I fell a little in love with Pablo Picasso in Malaga. The last time he ever visited his birthplace was at 19 but they still claim him as their own and the museum there is a beautiful collection of his work. I was mesmerized. Some of his works are like Sesame Street cartoons- comical with eyes too big for their faces and their bodies in a jumble- a puzzle for the mind to put together. I can imagine the woman bather tangled up in a wave is me when I was thrown into the pebbles and shells at the Malaga beach by a large wave- my top coming off and then me frantically putting it back in place- long limbs and wide eyes. A mess.

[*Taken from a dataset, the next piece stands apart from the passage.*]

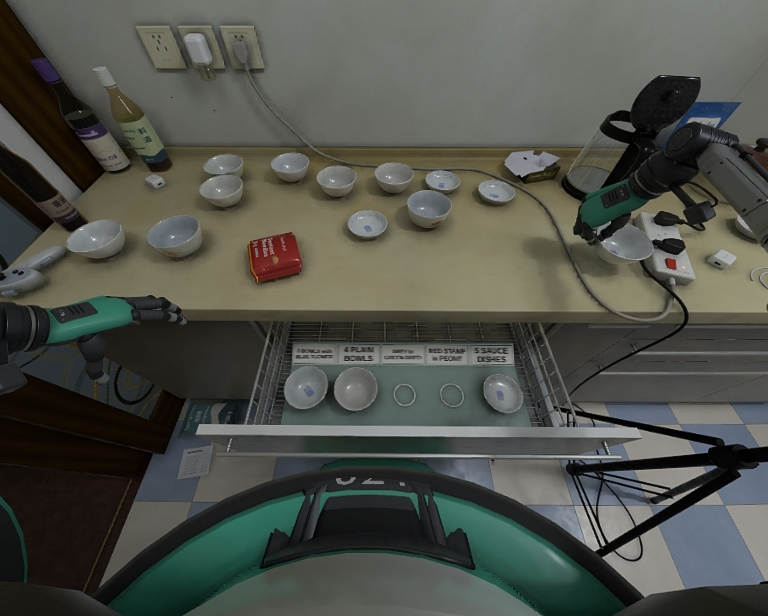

Then some are so gripping and stirring that they disturb the core of one's expectations. Something hurt responded to the daggers in his paintings and I felt like that was beautiful- art is meant to be relatable and I related. I think the anti-conformist and anti-academic nature of his work is so liberating. I love the idea that beauty does not have to be conventional and not what the infamous they declares it to be. Beauty is not always definable. It is like life. It's multifaceted with layers and complications and not all its works are pleasing ascetically but it's still art. It has its own beauty even if you can't discover it at first glance- like the bather. And sometimes you do see it- it is subtle like the romantic woman with the melancholy eyes whose body becomes an outline and fades out into lines- strokes- space. It doesn't look like he had a plan but the end result is stunning.

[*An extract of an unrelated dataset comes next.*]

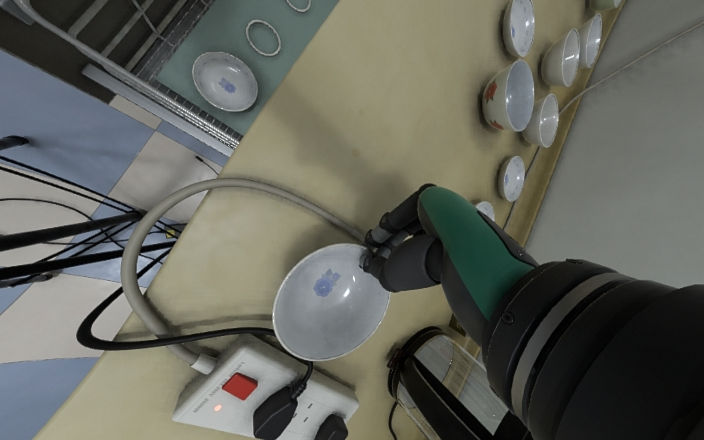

Someone wrote me asking what the next plan is for me- after the play I was in- and I thought of all the ways I could answer- I could have written that I have another part- a real part this time- it's small but she's a character with a backbone and I want to play her- but that's not a plan- it's just a part. I could have written that I'm here till the end of June with a break most likely in the States and then back here to Madrid again. But that's not a plan either. It's just the progression of my life at the moment. So really, it comes down to that- my life is being lived in the present and all plans are hypothetical, theoretical, slightly crazy and mostly just dreams.

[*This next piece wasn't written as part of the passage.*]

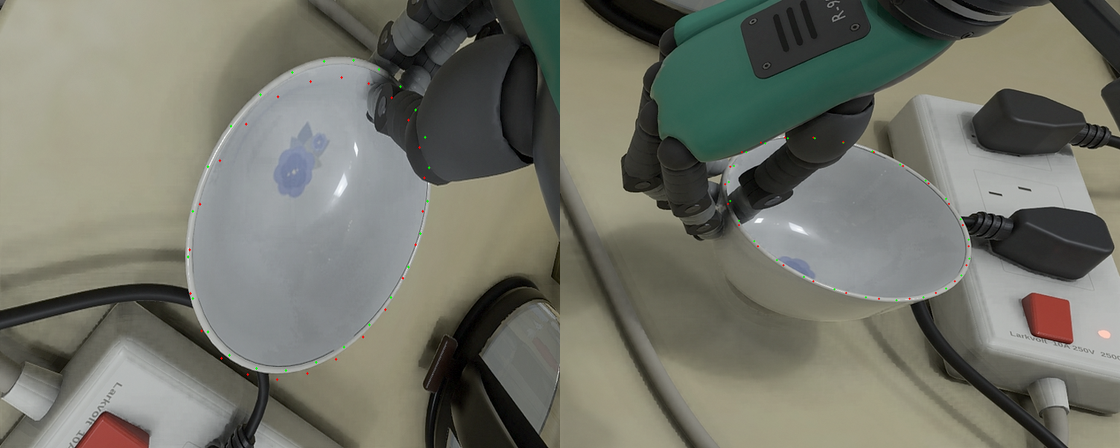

Sometimes I think I'm much like that woman in the wave- tied up in knots- and I have to remind myself that that too is a story. It's okay to be a jumble. It's okay to be a puzzle. And then sometimes I think I'm the melancholy woman who can't quite find her body behind all the lines and that's okay too. Each moment is a picture; a work of art in the story that is life.

If perfection is relative does that make it impossible? Perhaps but impossible in a hopeful way- in a way that there is no joy in pursuing the unobtainable. Go for what brings you joy- God and love and life. And the result can be what it was meant to be without a grid and without carefully met expectations. That is not to say there is no planning and no buying some paint and canvas but it's not always what you think it need be. That's what I was reminded of in the museum in Malaga. And that's why I fell a little in love with Picasso- for telling me everything I feel and putting into a painting for me.

1 comment:

  1. Such a beautiful post. It made me smile and it made me cry. Thank you Claire!